Why do we lock juveniles up for life and throw away the key? Race plays a big part.

The United States is the only country in the world that sentences people under 18 to die behind bars. Which states do it, and why?

by Joshua Aiken, September 15, 2016

The United States is the only country in the world that sentences people under 18 to die behind bars. The Supreme Court has twice declared many of these sentences to be unconstitutional, but some states are resisting the Court’s required reforms. (In 2012, the Court struck down mandatory juvenile life without parole sentences. Earlier this year, the Court made that decision retroactive.)

While a number of states continue to use life without parole sentences for juveniles, new research shows that those juveniles are largely and increasingly people of color. A recent study by researchers from the Phillips Black Project found that people of color are overrepresented in the juvenile life without parole population “in ways perhaps unseen in any other aspect of our criminal justice system.”

Graph shows that people of color are overrepresented in the U.S. juvenile life without parole population.

Young black people are hit hardest by prosecutors’ punitive approach. This is unsurprising. Black children are more likely to be punished by their teachers for the same behaviors, are 2.3x more likely to be referred to law enforcement by school officials, and 3x more likely to be suspended or expelled than their white peers.

Being sentenced to die behind bars, however, is especially egregious. The Phillips Black Project found that black youth are twice as likely to receive a juvenile life without parole sentence compared to their white peers for committing the same crime.

Significantly, the researchers found that racial bias exists in the prosecutorial and judicial phases of the criminal justice system. Controlling for the fact that black youth have more encounters with the police, this study compared the number of black and white juveniles life without parole sentences against the number of relevant arrests.

By focusing only on the disparate outcomes that occur after the moment of arrest, the Philips Black Project researchers call attention to how prosecutors and courts fail to fairly determine guilt, innocence and punishment.

Graph shows that black youth are increasingly likely to receive juvenile life without parole sentences compared to their white peers even accounting for arrest rates.The Philips Black Project data controls for differences in policing practices to identify increasingly racially disparate outcomes that originate with prosecutors and the courts.

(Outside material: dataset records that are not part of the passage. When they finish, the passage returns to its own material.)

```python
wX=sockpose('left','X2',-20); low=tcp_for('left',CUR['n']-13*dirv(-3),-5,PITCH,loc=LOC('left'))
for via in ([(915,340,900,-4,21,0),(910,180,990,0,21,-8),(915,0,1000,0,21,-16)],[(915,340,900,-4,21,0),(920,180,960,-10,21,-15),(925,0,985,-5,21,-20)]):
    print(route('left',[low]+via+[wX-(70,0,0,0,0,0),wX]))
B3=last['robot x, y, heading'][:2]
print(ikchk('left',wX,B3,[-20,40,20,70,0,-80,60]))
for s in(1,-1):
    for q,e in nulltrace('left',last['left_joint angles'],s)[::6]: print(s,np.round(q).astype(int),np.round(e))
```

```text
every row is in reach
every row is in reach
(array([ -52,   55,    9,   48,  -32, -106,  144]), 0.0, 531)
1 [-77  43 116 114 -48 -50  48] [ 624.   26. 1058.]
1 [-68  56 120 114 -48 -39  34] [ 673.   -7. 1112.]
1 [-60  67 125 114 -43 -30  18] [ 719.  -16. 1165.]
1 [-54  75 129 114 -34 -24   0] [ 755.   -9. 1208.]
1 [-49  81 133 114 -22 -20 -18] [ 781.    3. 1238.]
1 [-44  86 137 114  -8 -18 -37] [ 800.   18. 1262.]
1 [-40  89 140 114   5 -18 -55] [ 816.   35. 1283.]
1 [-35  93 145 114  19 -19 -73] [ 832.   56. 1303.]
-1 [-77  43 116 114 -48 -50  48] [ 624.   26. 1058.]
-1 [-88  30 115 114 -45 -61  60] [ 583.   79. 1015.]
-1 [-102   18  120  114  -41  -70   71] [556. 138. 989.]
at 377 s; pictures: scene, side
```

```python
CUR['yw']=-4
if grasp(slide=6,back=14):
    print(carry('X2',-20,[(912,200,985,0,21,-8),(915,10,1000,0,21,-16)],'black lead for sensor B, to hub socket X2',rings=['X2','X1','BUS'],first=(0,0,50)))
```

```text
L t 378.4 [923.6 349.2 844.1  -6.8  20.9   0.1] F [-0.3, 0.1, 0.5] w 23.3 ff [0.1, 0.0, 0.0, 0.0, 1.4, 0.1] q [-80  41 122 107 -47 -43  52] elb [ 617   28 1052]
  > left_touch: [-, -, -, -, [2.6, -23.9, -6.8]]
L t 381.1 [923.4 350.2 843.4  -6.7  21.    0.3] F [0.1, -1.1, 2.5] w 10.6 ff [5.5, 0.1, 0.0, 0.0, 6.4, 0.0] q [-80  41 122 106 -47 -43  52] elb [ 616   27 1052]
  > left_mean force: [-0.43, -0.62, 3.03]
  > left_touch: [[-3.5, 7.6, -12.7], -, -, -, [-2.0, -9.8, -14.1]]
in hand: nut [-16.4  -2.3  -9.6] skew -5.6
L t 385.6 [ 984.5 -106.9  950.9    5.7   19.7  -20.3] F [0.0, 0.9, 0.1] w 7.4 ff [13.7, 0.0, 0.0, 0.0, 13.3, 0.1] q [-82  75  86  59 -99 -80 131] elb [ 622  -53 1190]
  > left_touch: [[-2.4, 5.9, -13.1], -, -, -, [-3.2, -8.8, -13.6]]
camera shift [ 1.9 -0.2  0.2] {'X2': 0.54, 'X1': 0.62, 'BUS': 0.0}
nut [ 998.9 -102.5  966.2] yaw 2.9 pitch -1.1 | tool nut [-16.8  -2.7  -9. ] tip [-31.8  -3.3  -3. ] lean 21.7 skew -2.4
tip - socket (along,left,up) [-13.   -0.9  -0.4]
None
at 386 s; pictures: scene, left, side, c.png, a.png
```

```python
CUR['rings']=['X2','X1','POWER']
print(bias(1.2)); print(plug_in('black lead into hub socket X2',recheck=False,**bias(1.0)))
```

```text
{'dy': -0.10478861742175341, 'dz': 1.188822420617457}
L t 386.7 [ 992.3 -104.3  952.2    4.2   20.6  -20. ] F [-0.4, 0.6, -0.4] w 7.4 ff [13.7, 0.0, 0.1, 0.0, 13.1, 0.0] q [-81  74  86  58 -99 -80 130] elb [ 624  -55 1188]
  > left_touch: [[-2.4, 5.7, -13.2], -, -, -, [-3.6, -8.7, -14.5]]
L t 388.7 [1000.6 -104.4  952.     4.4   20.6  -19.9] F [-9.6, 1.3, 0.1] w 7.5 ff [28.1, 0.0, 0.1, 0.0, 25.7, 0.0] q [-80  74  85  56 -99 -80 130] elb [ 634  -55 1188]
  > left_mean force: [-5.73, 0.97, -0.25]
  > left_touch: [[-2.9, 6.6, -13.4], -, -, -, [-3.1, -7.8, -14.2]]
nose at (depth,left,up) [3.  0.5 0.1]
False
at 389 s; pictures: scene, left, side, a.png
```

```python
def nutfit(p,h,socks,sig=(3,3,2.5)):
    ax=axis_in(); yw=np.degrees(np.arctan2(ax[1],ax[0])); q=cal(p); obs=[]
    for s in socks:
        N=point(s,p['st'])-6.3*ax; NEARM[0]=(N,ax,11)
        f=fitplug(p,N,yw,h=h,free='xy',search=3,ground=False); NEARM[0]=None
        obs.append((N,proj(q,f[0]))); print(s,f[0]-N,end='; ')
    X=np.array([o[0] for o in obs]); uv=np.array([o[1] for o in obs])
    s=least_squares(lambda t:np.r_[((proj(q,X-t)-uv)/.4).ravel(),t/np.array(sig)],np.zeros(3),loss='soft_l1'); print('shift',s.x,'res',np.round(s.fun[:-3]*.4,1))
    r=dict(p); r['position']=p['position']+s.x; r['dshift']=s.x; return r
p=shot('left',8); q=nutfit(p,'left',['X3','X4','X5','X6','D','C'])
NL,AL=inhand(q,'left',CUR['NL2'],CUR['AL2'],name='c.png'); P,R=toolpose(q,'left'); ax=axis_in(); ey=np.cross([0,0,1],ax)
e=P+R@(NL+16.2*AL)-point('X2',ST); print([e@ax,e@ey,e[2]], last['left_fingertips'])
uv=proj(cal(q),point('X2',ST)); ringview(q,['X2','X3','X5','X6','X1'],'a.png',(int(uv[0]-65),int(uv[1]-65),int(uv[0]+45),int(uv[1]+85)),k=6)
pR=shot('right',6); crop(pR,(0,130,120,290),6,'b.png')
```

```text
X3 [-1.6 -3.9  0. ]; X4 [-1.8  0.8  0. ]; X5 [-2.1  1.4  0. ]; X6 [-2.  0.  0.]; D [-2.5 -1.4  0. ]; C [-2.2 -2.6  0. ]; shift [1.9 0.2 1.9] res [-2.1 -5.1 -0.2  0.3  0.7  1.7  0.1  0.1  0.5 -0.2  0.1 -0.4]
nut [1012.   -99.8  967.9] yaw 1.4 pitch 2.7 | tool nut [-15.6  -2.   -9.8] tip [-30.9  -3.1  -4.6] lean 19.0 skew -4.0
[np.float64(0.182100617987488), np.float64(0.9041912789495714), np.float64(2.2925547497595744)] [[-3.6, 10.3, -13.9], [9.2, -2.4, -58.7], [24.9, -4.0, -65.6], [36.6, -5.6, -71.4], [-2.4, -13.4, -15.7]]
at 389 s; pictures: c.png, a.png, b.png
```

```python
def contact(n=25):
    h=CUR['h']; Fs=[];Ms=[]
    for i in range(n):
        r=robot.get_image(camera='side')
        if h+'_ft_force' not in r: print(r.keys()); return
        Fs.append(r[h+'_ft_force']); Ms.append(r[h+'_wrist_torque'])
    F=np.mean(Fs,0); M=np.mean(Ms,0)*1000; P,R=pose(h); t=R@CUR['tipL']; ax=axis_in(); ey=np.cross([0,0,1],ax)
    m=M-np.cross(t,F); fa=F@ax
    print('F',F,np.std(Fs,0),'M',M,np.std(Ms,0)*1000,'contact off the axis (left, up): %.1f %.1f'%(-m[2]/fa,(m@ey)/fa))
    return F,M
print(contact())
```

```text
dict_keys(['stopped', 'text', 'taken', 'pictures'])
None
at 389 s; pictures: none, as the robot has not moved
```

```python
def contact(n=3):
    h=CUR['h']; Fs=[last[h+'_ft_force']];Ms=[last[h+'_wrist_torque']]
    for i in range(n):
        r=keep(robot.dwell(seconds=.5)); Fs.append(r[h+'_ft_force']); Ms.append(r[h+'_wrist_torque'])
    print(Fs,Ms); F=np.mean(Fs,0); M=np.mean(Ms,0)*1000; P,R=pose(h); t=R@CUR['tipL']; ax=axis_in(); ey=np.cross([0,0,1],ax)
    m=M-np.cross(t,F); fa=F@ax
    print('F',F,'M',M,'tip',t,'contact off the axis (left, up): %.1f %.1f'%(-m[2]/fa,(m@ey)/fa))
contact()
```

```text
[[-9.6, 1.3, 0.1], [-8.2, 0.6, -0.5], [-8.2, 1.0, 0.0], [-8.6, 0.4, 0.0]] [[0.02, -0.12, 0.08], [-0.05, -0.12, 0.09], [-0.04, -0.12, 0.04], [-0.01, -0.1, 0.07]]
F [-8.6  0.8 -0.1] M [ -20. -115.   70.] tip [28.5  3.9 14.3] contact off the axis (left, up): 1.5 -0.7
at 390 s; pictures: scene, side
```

This finding gives new urgency to the 2014 findings of psychologists in the Journal of Personality and Social Psychology that black youth are generally less likely to be seen as innocent and more likely to be perceived as adults. This result was particularly strong when black youth were accused of a serious crime.

The good news is that juvenile life without parole sentences are falling out of favor; at least eighteen states have abolished the sentence altogether. Sadly, there are a handful of states that have steadfastly held onto the punishment. Just nine states account for four out of every five cases.

Graph shows that the vast majority of juvenile life without parole cases are in just nine states.

Legislators in these states have been remarkably resistant to reform. Take Louisiana for instance. This June, after passing the House with a resounding 83-2 vote, a Senator filibustered the bill with just ten minutes left in the legislative session. For the thousands serving these sentences, the next legislative session, and a chance at a second chance, can’t come soon enough.

Juvenile life without parole sentences are not only irredeemably harsh but are also indicative of the racial biases ingrained in our criminal justice system. Below I’ve put together graphs showing just how overrepresented people of color are in eight of the nine states responsible for the vast majority of juvenile life without parole cases. (California does not provide data on the race and gender of its juvenile life without parole population.)

Graph shows that people of color are overrepresented in the Pennsylvania juvenile life without parole population.

Graph shows that people of color are overrepresented in the Michigan juvenile life without parole population.

Graph shows that people of color are overrepresented in the Louisiana juvenile life without parole population.

Graph shows that people of color are overrepresented in the Florida juvenile life without parole population.

Graph shows that people of color are overrepresented in the Missouri juvenile life without parole population.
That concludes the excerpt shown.